Он жил в великолепной и запущенной квартире окнами на Неву, на Французской (Кутузова) набережной. Хозяин этой жизни, в квартире своей был точно в гостях, стильная темная мебель стояла как после переезда, книги валялись безлюбовно — их читали быстро и спокойно, для дела. Мало в этом мире живого, со вкусом, жилья…
Ефим Соломонович говорил со мной энергично, доброжелательно и равнодушно. Никаких «фрейдистских» вопросов («видели ли во сне голого прадеда?» и т. д.) не задавал. После короткого диалога сказал:
— Могу дать вам пилюльки, если хотите. А судьбу и характер я не лечу!
Эту фразу я запомнил.
Больше я к психиатрам не ходил и навсегда остался благодарен профессору Авербуху. Глотать лекарства бросил в одночасье. Легче жить мне не стало, но я навсегда понял: для своей души ты сам единственный врач. Твои воля, вера, разум — больше никто не поможет. До смертельной тьмы подлинного безумия дорога куда длиннее, чем кажется, и не так уж редко сам человек в силах остановиться на гибельном этом пути. На пути, где всегда одинок.

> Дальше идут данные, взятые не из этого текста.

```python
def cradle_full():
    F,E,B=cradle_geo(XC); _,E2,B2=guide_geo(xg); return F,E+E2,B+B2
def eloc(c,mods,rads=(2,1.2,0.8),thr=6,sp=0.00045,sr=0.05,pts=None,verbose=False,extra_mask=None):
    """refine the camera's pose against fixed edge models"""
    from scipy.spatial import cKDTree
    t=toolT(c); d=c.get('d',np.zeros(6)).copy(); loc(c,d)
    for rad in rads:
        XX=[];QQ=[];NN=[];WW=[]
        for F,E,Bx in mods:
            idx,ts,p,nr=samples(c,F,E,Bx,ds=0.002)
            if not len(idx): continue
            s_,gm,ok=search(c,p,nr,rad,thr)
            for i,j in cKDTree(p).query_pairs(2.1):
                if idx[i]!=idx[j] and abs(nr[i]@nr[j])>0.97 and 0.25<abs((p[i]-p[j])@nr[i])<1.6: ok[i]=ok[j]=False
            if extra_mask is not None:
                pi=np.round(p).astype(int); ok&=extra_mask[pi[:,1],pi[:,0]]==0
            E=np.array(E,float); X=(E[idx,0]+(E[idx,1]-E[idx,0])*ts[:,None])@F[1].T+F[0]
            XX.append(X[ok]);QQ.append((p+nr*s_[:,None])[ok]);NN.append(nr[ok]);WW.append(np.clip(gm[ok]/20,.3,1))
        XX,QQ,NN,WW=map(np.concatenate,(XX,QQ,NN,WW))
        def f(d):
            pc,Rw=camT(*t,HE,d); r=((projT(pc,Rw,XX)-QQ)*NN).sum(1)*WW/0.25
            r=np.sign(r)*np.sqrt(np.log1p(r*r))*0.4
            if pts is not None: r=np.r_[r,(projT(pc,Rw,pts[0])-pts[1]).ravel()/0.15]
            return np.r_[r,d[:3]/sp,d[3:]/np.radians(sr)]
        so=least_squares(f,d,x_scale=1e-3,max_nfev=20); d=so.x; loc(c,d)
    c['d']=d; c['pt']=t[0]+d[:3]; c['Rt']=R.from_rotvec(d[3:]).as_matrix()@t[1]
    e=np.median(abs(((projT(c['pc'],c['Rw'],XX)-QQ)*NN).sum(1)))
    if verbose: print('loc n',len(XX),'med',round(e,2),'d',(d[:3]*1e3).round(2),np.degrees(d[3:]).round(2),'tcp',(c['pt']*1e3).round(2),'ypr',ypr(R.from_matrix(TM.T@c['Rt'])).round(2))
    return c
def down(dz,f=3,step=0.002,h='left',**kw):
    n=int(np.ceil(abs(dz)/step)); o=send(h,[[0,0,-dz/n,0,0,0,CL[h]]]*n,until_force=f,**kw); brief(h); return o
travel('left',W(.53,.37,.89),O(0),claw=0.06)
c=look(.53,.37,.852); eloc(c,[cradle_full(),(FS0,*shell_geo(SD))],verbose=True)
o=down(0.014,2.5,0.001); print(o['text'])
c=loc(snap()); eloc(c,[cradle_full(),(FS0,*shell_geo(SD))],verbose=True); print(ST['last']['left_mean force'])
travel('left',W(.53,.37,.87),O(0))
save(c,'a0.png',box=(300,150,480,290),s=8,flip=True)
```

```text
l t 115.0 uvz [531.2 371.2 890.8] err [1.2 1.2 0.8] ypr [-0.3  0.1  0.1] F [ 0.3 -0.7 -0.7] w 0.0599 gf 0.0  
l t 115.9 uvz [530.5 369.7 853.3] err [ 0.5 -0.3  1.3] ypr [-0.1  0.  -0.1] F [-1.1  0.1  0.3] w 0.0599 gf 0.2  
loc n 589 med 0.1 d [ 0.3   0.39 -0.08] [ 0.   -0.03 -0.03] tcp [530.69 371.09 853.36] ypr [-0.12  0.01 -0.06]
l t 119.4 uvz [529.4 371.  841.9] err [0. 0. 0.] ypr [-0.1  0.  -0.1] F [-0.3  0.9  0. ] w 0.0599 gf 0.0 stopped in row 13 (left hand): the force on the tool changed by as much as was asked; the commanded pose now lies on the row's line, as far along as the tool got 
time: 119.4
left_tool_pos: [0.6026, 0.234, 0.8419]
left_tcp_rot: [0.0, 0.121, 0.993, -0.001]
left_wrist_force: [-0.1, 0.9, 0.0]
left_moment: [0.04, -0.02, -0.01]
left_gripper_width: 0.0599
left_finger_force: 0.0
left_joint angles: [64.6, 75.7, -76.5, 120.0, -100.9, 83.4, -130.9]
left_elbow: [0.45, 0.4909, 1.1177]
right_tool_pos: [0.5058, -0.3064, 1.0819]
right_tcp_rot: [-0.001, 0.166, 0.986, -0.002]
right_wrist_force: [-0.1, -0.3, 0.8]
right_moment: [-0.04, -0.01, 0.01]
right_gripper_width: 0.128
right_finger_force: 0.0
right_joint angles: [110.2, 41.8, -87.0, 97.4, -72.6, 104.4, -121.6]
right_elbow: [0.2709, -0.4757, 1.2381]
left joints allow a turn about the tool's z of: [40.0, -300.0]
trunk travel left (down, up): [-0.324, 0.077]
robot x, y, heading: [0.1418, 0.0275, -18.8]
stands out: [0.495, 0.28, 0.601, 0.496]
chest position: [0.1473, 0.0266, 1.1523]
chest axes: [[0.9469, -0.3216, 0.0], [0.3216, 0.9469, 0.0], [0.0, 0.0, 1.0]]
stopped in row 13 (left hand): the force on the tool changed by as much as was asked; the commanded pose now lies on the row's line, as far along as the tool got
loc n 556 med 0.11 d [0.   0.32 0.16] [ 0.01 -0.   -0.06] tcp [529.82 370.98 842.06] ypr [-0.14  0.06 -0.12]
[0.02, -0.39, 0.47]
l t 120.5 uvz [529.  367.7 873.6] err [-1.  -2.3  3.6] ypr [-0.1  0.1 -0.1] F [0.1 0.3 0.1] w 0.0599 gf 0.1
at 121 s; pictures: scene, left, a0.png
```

У меня была мама — с ней можно было обсудить все, она одна умела напомнить мне о ценности жизни и моей неблагодарности. Но она была слишком близка, чтобы всегда иметь на меня влияние.
Итак, как уже я упомянул, в середине семидесятых я вновь стал человеком семейным. Если первый мой брак явился следствием неопытности, то второй — избыточного и самодовольного опыта. Я женился (не сразу и нерешительно, лишь через несколько лет «совместного ведения хозяйства») отчасти и «по расчету», иными словами, исходя не только из эмоций, но и из уверенности, что получу теплый и прочный тыл, что в доме, как любила говорить моя новая жена, «будет пахнуть пирогами». И в самом деле, на какой-то период жизнь моя стала более уютной. И более стандартной. Наша совершенно особенная близость с мамой, наша с ней веселая и беззащитная жизнь не была жизнью обычной, «как у всех», уравновешенной, к тому же когда рядом живут сын и мать и матери за семьдесят, какая тут стабильность — вечный ледяной страх, будущее обременено неизбежной бедой…
Я стал чувствовать себя более защищенным — по-земному, не только маминой хрупкой и усталой навсегда душой. И время это, после первой парижской поездки до начала восьмидесятых, кажется мне теперь самым ровным, теплым и вместе тусклым за всю мою жизнь, новым и подлинным «застоем», чередой похожих лет. Но замученная психика, подчиненная, пожалуй, лишь умению работать и чувству приличия, терзала меня постоянно и неуклонно.
Тем более свободного времени тогда стало у меня гораздо больше.
Мое честолюбие разыгралось. Почти до сорока лет я тешил его тем, что я — не как все, иными словами, отчасти даже кокетничал отсутствием ученой степени. Вот сколько у меня книжек, и плевать мне на вас, кандидатов! Позиция не самого хорошего вкуса, но удобная.
А став кандидатом, сделался «как все». Мелкое тщеславие толкало меня опять заиметь особливость — уж ежели обрел «классный чин», то не сидеть же век в коллежских регистраторах, хочется быть «превосходительством» — уж если чин, так солидный. Я возжелал стать доктором.
По тем временам было это непросто, хотя бы потому, что в Ленинграде докторов по нашей специальности было всего пять или шесть. И все люди солидные, а я в свои сорок с небольшим на этом ристалище выглядел сопляком и понимал, что мое стремление к докторской степени вызывает всеобщее раздражение.
Сейчас, в сумерках жизни, я могу признаться и себе, и читателям в том, из чего не делал тайны, но что было бы смешно декларировать прилюдно.
Я не считал и не считаю себя в полном смысле слова ученым, хотя многие, и вполне искренне, величают меня этим титулом, порой прибавляя к нему всякие почтительные и даже лестные эпитеты.